Voting begins for parliamentary elections

Xinhua
The second Israeli parliamentary elections in five months will decide whether the nation's longest-serving prime minister, Benjamin Netanyahu, could stay in power.
Xinhua
Voting begins for parliamentary elections
AFP

A woman places electoral banners for the Likud party showing chairman and Israeli Prime Minister Benjamin Netanyahu in the southern Israeli city of Beersheva on September 15, 2019. 

The second Israeli parliamentary elections in five months are underway on Tuesday and will decide whether the nation's longest-serving prime minister, Benjamin Netanyahu, could stay in power.

Voting started at 7am local time (0400 GMT) Tuesday at 10,788 polling stations across the country and is due to end at 10pm (1900 GMT).

There are about 6.4 million Israeli citizens eligible to vote in the elections, according to the Central Election Committee, which oversees the elections.

Vying for 120 seats in the one-chamber parliament, or Knesset, are 29 parties, after two parties withdrew from the race over the past week. Opinion polls predict that about ten of them will pass the electoral threshold and make it into the Knesset.

Recent opinion polls show a razor tight race between Netanyahu's Likud party with about 32 seats and his main contender, former military chief Benny Gantz's Blue and White centrist party with a similar number of seats.

The unprecedented elections were called by Netanyahu after he failed to form a ruling coalition following the April ballot.

The closely-fought elections will decide whether Netanyahu will make it to a record-breaking fifth term or end his decade-long dominance in Israeli politics.

Netanyahu is a suspect in several criminal corruption cases and might face indictment after the elections.
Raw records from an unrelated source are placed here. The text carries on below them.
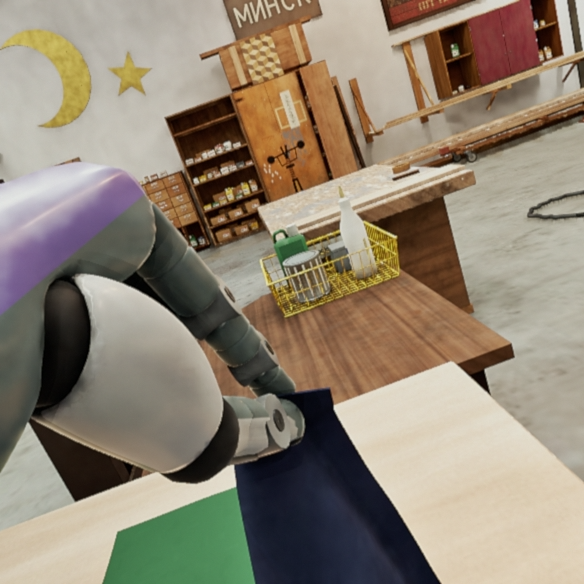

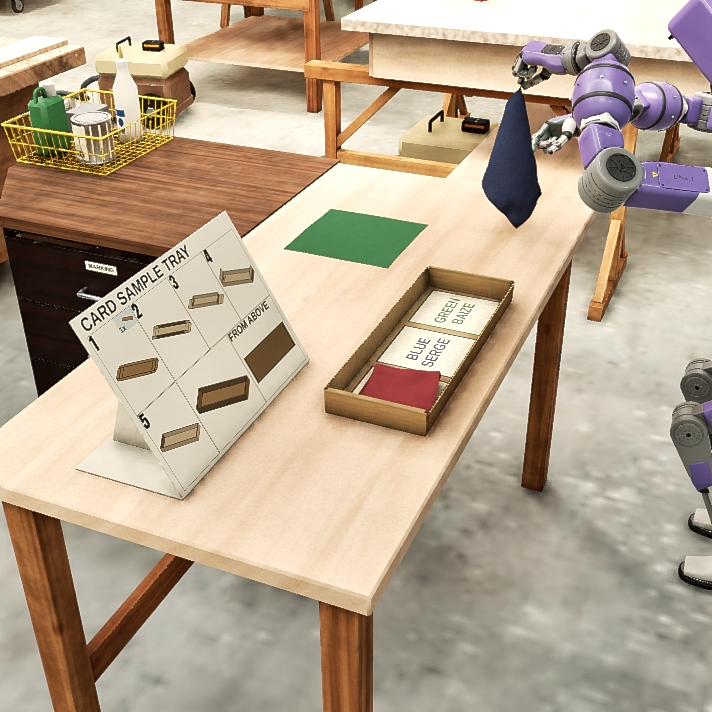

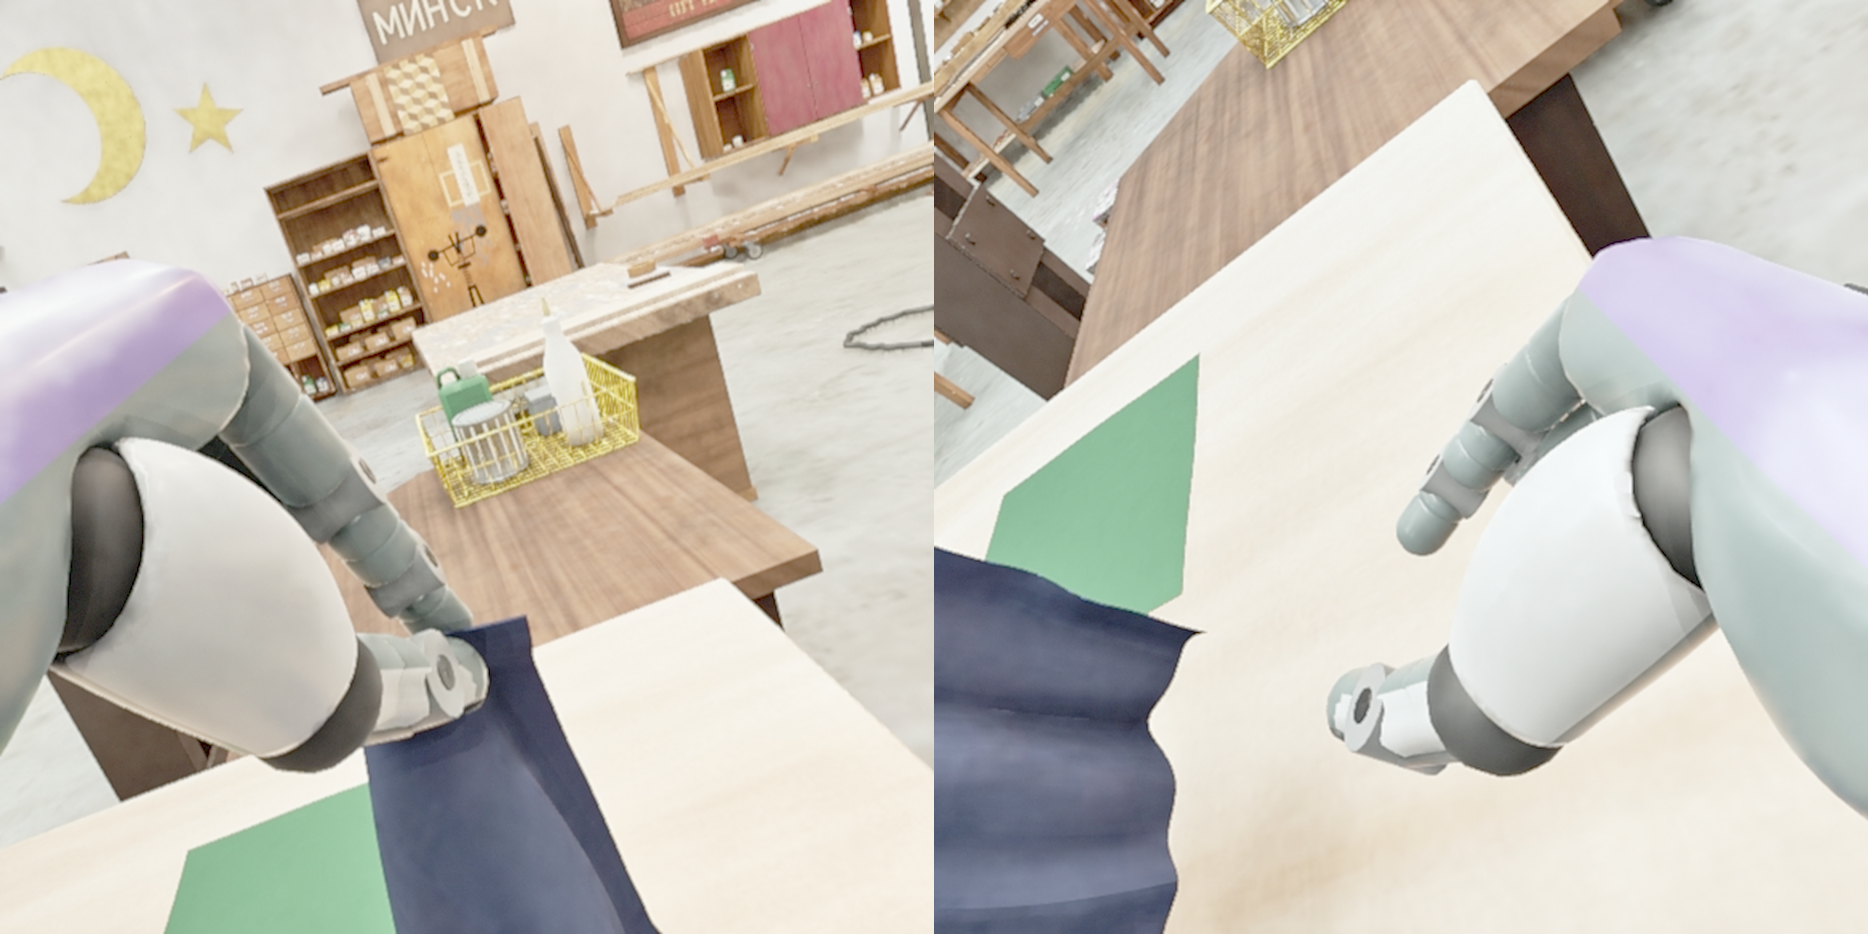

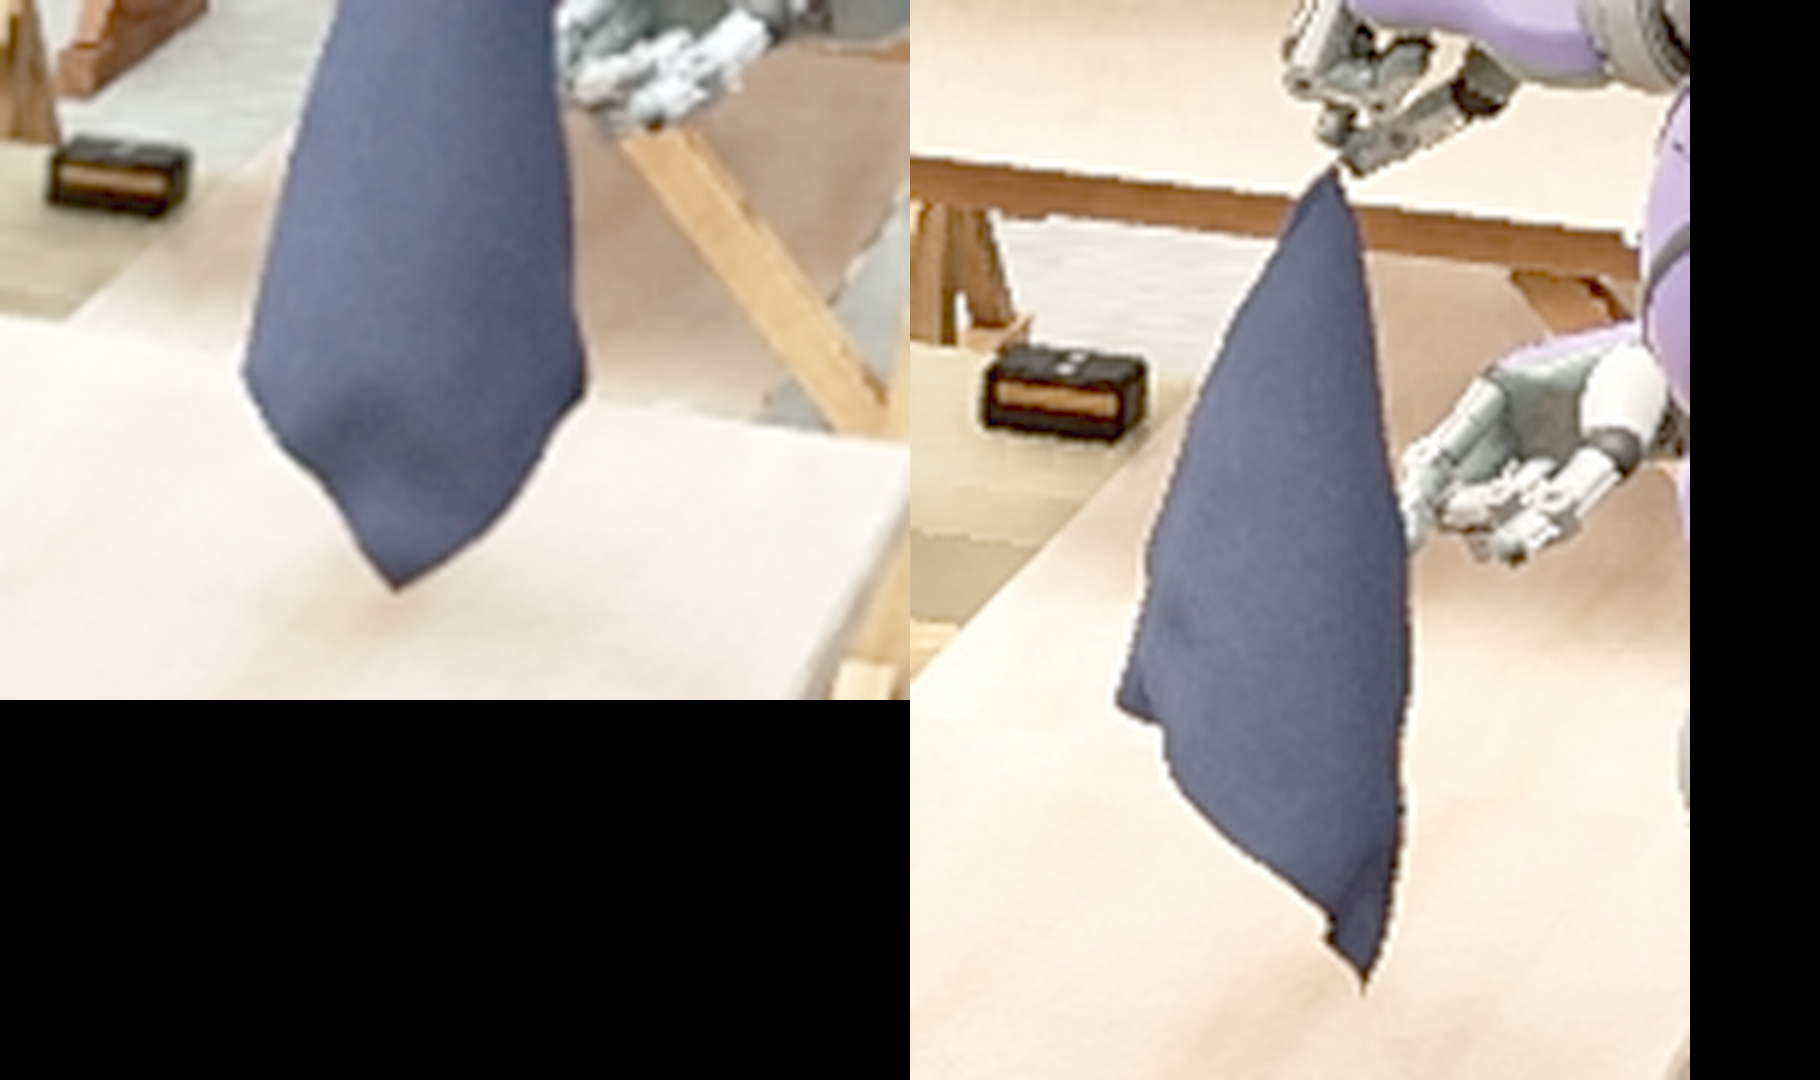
Israel's Attorney General Avichai Mandelblit has recommended pressing criminal charges against him in three separate cases, pending a long-awaited hearing.

Alon Cohen, 34, told Xinhua at a polling station in Tel Aviv on Tuesday morning that he voted for the Likud. "I had a lot of deliberations this time but I decided to vote for the man I always vote for -- Netanyahu."

"The economic situation in Israel is not good, housing is expensive, food is expensive, education is expensive," said Cohen, father of a baby girl struggling to make ends meet.

"Netanyahu has failed to deal with the high living cost problem, but I believe he is the only one who can take care of Israel's security," he added.